For segmentation of the retinal layers (Fig. 1A), a 3D graph-based approach27 was applied to all of the OCT volume scans to identify the locations of the retinal nerve fiber layer (RNFL), ganglion cell plus inner plexiform layers (GCIPL), outer nuclear layer through the lower surface of the retinal pigment epithelium complex (ONL+), and total retina (TR). For each OCT volume, the fovea location was automatically identified and passed by quality control. For each layer, a thickness map (Fig. 1B, D, F, H) and corresponding probability map (Fig. 1C, E, G, I), calculated by comparing each 5 × 5 pixel region of the thickness map with the 104 control eyes, were generated. The probability (or, percentile) maps were superimposed over each patient’s en-face image of the retinal pigment epithelium complex, and color-coded following methods established by Zeiss Cirrus OCT measurement printouts. The 95th percentile and above (light to deep purple) correspond to abnormal layer thickening, while the 5th percentile and below (yellow to red) correspond to abnormal thinning compared to the control subjects. No adjustments were made to layer thickness to account for biological sex28, as no significant differences were detected between males and females for any layer (by two sided t test). Layer thickness maps along the A-scan direction generated for each patient, before standardization to the control population, are provided in Fig. S1S2.

Quantitative analyses

For each outcome measure, data were presented as the percent of the image area ranked as abnormal. For abnormal retinal thickening, this was the percentage of pixels in the 95th percentile and above; for abnormal thinning, the 5th percentile and below. For vascularity, the percentage of the image area ranked as hypovascular (orange, Figs. 2, 3) or avascular (red, Figs. 2, 3) was used. For visual field sensitivity, the percentage of test points ranked in the 5th percentile or below was used. To quantitatively assess the relationship between each measure and time from radiotherapy, the percentage values for each patient were reported as a heat map versus time from radiotherapy (Fig. 4A); to depict changes in distribution of pathology across early and late time groups, violin plots were generated from the same data (Fig. 4B). The percentage values used to generate Fig. 4 are provided in Fig. S3.

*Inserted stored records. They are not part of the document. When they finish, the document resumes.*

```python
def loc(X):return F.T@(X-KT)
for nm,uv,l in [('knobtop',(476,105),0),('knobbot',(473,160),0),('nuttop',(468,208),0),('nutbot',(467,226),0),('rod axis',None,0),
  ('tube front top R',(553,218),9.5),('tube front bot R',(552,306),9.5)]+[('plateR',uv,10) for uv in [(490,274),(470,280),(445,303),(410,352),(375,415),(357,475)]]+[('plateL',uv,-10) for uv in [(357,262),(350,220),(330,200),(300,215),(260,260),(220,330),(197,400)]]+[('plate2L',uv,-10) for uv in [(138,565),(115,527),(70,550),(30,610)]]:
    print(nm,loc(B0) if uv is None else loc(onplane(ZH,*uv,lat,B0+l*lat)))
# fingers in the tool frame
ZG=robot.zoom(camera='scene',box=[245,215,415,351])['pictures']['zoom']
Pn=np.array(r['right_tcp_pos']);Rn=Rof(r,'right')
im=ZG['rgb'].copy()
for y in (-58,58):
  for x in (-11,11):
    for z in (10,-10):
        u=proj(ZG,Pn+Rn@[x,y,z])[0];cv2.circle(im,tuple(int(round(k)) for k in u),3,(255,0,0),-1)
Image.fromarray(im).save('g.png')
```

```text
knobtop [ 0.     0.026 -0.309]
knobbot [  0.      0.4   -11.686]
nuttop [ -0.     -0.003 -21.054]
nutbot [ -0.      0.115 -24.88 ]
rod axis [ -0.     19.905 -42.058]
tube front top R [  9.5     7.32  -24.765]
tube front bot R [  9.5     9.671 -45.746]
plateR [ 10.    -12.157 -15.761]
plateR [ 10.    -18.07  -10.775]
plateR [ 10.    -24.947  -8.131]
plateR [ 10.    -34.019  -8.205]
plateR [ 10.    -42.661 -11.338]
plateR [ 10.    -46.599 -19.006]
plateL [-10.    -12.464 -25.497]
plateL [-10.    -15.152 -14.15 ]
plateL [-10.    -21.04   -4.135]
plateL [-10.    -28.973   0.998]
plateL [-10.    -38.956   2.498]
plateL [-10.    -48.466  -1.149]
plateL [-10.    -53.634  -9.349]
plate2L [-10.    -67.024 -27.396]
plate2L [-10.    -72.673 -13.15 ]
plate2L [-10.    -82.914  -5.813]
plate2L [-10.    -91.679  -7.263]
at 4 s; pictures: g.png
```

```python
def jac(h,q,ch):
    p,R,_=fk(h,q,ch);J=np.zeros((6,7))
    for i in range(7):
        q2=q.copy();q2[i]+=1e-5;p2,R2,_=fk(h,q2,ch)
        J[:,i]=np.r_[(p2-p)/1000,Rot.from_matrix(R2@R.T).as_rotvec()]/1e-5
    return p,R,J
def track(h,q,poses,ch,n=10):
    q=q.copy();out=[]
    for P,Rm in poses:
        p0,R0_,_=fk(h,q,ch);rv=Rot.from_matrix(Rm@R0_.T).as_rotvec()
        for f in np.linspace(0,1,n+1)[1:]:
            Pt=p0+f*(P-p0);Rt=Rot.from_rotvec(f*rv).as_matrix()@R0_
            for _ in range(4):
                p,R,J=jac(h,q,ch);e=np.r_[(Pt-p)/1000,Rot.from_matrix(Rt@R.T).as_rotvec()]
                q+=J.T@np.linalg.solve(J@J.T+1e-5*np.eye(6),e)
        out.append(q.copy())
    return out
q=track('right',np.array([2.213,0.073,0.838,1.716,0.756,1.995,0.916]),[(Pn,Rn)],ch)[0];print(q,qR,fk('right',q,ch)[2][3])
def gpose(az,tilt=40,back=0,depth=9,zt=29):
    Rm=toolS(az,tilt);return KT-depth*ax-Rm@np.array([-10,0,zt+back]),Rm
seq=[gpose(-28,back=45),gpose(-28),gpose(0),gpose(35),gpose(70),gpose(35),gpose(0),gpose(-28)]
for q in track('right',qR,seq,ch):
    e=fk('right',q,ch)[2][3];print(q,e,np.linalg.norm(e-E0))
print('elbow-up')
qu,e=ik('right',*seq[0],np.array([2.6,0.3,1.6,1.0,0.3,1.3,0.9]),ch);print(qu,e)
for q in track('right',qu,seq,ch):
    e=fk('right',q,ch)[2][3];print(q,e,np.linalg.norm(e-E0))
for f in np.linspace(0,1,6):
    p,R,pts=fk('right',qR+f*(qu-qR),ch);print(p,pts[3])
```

To identify relationships between abnormal thickening or thinning of the retinal layers with each outcome measure, Spearman correlation matrices (two-tailed, 99% confidence interval) were generated using GraphPad Prism (v.9.4.1 for macOS, GraphPad Software, San Diego, CA). For each layer segment, the percentage of abnormally thick (Fig. 5A) or thin (Fig. 5B) pixels was used for the correlation.